How about a little Nooky to put you to sleep?

Well, I trucked up to The City and met up with my buddy in the lobby of the Nickle and Dime hotel at King and Main and unbelievably, he had a beautiful, new, shiny Nook Color for me.

Finally.

After all this time.

We had a few drinks at the bar - what is it with hotel bars? A beer was $9 and a glass of wine $15. And you gotta add tip to that. That's almost $30 a round. Unfortunately my buddy became some sort of a wine-savemyheart-bojolay-snob in the last couple of years and he's always talking about 'chardonnay this' and 'baby duck' that.

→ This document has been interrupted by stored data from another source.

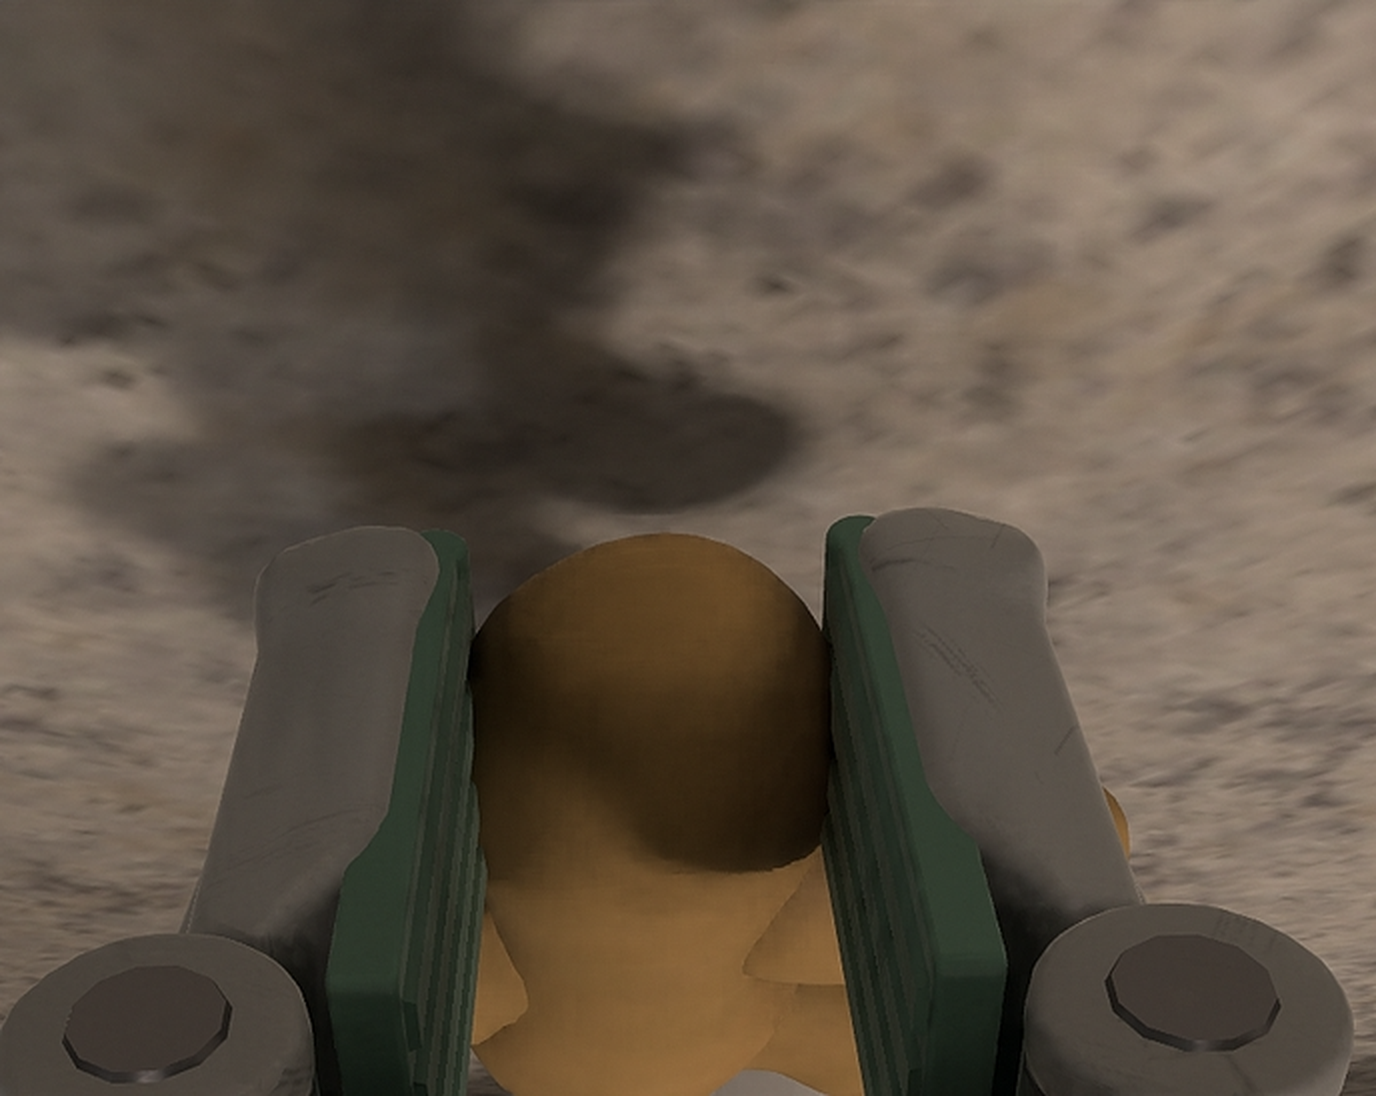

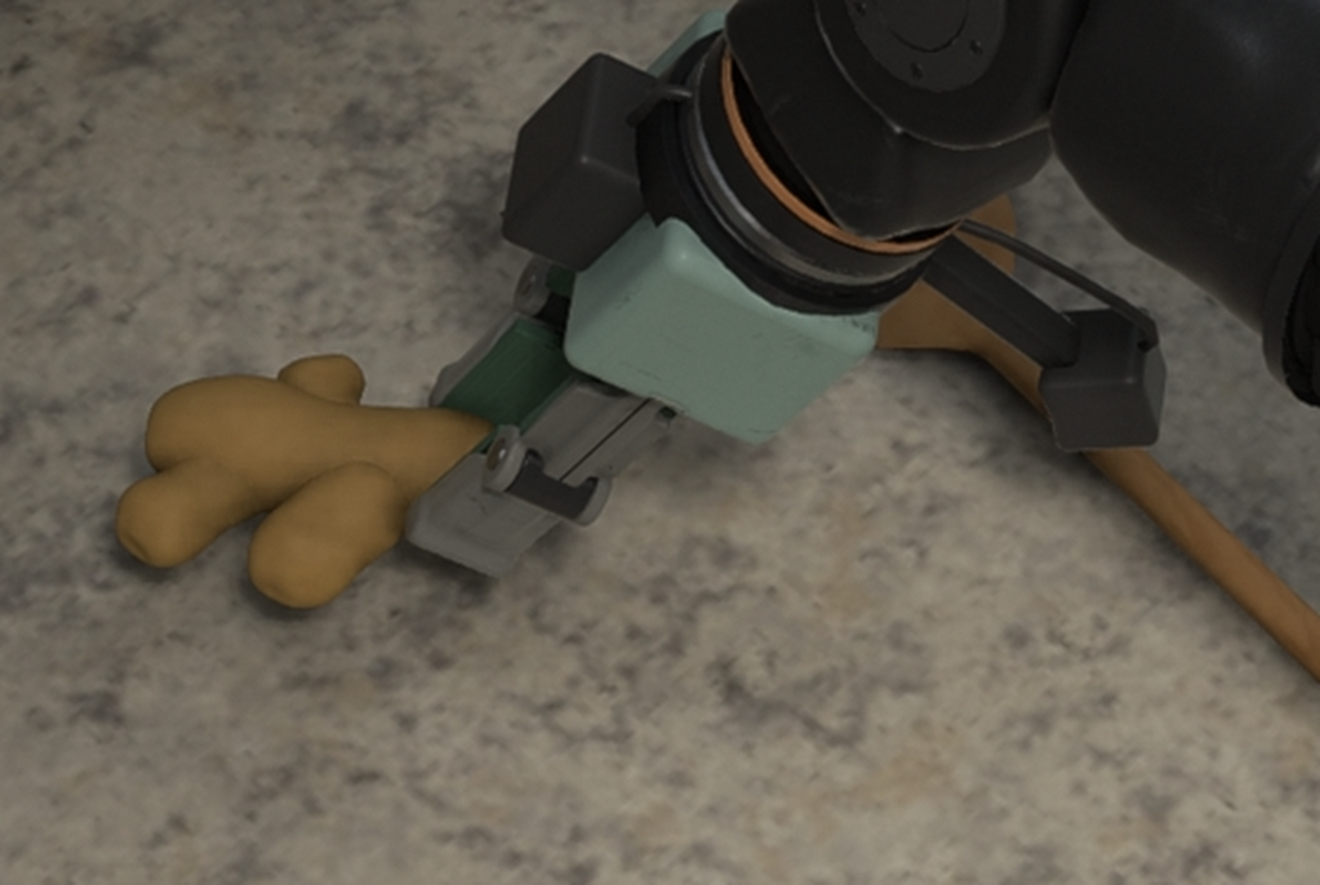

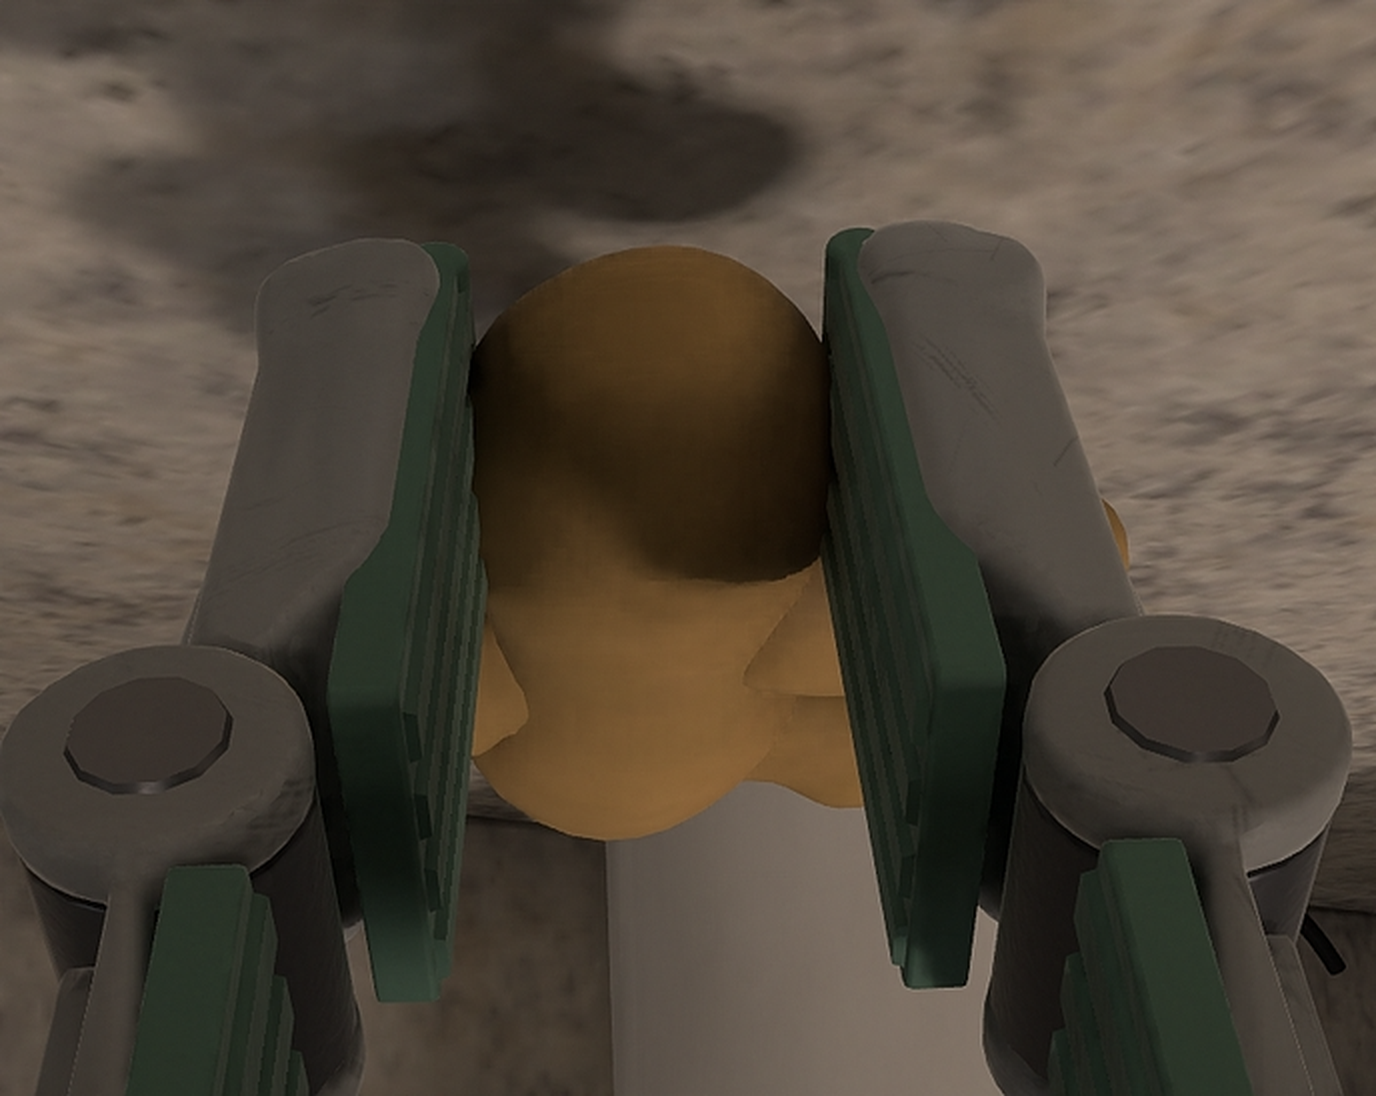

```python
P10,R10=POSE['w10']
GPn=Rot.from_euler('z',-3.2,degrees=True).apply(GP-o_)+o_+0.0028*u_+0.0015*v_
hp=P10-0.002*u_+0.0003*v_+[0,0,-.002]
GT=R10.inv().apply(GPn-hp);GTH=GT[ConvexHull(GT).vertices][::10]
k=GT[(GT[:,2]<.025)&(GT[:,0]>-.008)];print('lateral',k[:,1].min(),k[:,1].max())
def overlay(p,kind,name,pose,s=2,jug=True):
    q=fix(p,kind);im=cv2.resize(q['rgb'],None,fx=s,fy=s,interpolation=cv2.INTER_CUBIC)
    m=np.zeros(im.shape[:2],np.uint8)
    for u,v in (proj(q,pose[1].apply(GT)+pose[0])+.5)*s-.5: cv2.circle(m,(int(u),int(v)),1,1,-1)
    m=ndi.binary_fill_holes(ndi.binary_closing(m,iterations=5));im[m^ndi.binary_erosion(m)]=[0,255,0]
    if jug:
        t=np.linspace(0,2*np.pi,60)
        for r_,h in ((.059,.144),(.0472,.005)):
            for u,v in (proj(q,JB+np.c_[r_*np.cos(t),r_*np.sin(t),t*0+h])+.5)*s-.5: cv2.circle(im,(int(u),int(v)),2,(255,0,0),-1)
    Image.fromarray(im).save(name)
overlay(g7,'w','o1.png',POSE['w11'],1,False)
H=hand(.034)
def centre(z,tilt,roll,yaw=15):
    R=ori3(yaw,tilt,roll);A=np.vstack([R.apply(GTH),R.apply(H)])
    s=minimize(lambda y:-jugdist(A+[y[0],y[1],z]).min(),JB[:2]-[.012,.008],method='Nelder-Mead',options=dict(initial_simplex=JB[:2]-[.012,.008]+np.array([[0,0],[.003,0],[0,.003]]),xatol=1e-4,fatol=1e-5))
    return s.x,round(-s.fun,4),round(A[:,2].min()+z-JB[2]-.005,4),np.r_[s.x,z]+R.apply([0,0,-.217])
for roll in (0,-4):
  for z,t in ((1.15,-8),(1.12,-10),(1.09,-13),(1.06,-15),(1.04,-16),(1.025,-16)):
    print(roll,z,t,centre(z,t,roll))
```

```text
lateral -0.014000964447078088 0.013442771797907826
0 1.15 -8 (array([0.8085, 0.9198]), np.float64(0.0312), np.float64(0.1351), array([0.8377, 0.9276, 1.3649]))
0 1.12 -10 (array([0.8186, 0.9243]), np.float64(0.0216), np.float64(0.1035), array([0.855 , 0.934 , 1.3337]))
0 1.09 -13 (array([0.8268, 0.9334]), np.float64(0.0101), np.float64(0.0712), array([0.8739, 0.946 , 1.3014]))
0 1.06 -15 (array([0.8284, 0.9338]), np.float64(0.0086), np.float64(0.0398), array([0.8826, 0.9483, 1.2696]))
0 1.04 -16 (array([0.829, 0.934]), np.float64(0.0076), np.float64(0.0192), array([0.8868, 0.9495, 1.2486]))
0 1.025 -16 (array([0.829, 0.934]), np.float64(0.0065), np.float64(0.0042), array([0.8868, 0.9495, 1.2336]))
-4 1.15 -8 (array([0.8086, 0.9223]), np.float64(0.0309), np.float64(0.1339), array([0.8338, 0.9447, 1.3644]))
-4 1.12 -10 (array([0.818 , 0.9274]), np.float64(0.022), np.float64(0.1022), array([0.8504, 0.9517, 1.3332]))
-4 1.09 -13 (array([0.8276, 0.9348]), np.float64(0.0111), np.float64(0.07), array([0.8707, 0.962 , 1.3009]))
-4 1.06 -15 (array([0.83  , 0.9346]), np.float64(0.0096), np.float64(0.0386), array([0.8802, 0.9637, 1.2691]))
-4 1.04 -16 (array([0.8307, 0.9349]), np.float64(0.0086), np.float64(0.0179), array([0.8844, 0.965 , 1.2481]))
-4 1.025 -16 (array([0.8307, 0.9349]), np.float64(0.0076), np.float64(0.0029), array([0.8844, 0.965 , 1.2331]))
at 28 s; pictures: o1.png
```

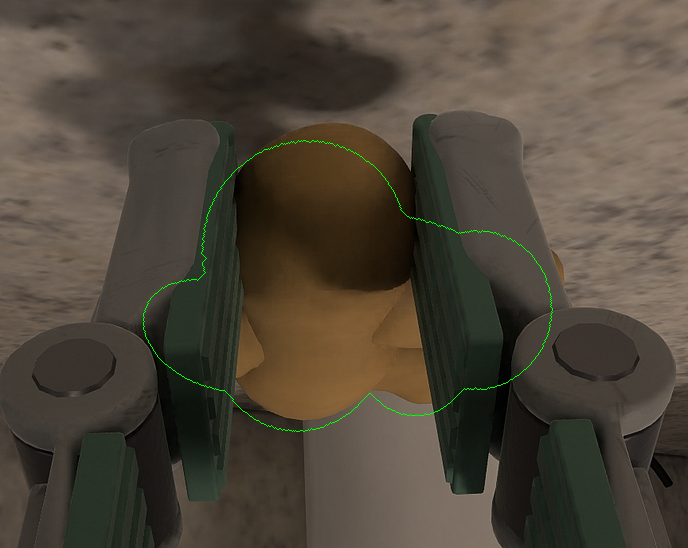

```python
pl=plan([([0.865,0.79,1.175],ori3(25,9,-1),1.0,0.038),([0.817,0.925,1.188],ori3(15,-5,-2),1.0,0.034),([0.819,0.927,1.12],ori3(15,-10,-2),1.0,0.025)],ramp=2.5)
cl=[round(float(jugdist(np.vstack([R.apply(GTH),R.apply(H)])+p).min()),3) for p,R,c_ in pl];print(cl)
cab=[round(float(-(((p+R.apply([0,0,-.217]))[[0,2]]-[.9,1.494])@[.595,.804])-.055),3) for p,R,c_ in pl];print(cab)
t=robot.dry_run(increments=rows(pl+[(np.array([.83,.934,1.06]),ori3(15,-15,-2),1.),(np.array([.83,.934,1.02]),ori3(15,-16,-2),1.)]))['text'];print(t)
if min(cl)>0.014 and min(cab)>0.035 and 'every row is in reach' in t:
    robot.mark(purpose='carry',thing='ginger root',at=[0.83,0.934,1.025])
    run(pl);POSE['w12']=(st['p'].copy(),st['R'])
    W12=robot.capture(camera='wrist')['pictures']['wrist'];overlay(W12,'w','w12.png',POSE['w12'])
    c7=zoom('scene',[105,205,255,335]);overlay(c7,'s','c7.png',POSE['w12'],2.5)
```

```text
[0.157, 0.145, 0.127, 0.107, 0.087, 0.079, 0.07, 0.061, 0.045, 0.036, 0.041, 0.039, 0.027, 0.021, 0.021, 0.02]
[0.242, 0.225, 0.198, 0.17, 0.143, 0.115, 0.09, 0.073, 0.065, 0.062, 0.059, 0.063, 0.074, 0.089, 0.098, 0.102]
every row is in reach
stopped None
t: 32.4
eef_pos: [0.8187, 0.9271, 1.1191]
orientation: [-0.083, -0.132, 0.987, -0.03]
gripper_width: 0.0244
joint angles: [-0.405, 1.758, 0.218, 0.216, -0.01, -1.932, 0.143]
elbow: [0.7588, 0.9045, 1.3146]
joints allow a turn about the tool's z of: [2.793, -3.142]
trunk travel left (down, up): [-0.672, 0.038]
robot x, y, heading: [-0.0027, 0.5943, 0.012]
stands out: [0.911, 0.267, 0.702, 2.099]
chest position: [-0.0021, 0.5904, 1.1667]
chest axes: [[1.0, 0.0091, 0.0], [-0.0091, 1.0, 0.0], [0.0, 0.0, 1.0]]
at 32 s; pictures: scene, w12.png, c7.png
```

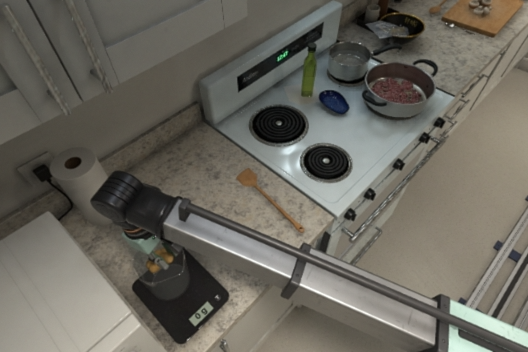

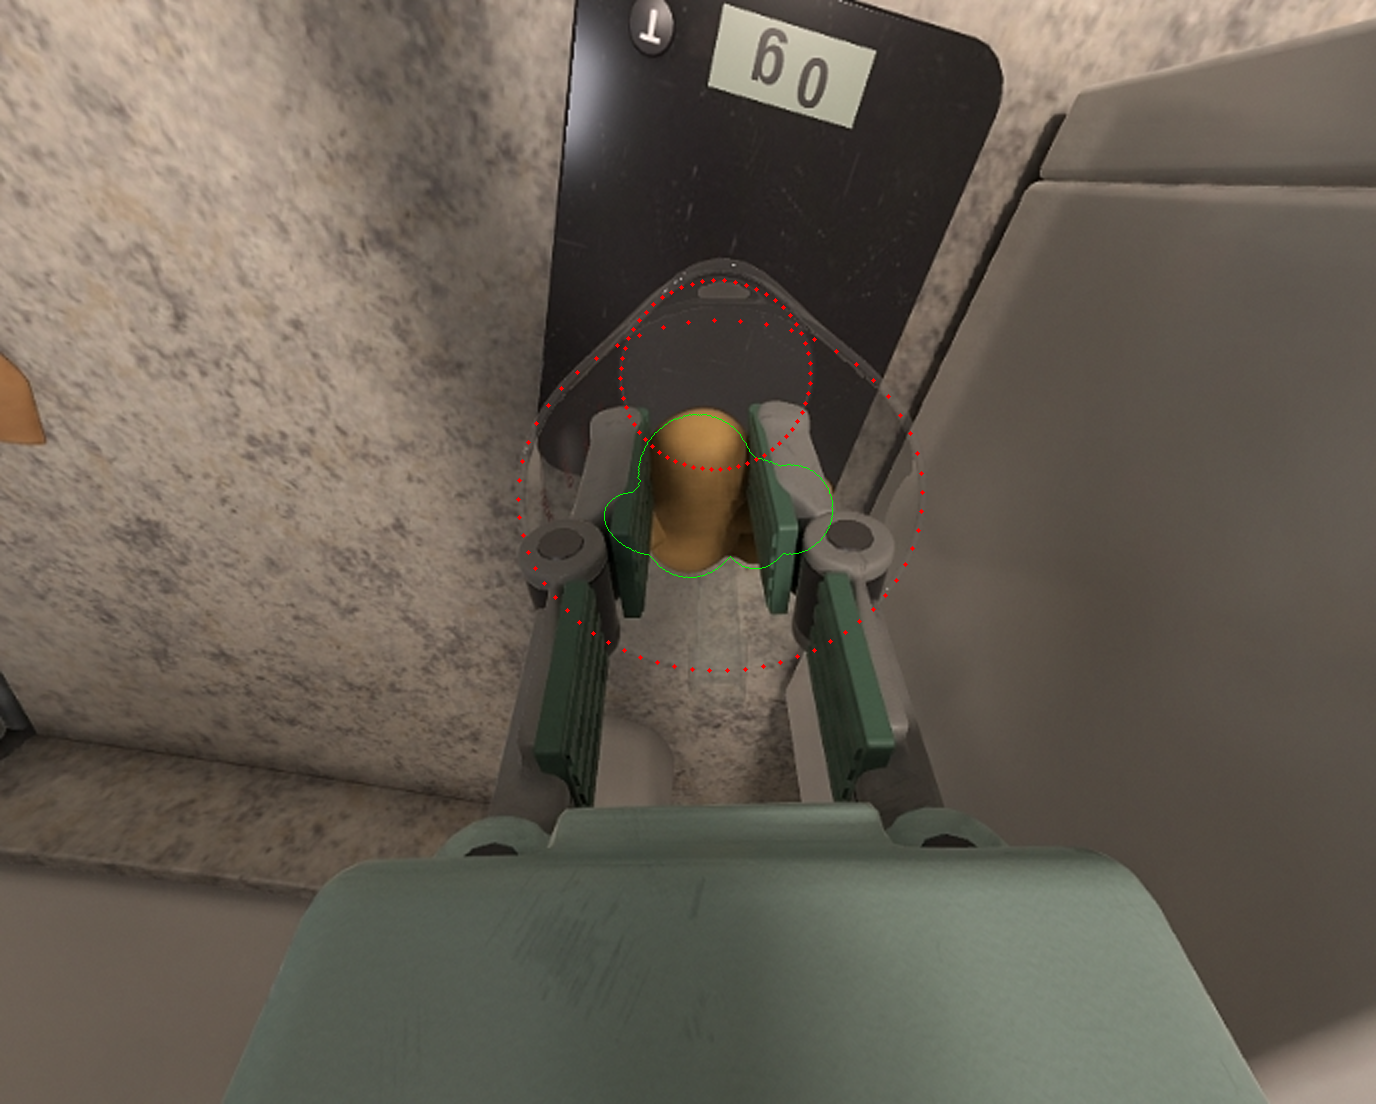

Screwtops vs. tetra paks. That kind of uppity nonsense.

I couldn't believe I had the Nook Color in my possession at last but I really did. It still had the latte scent of the Brazillian hotty stewardess on the shrink wrap.

Gathered myself together and hit the Friday traffic out of The City for Flusherville - made it home in time for a nice thick steak and salad, courtesy of Mrs. Flusher. She knows how to give a guy the meat.

Then it was downtown to take care of this weird sleep lab thing.

I had visions of being watched all night by Olaf or Borys or somebody, and as mentioned, doing something untoward and ending up the latest sensation on social media.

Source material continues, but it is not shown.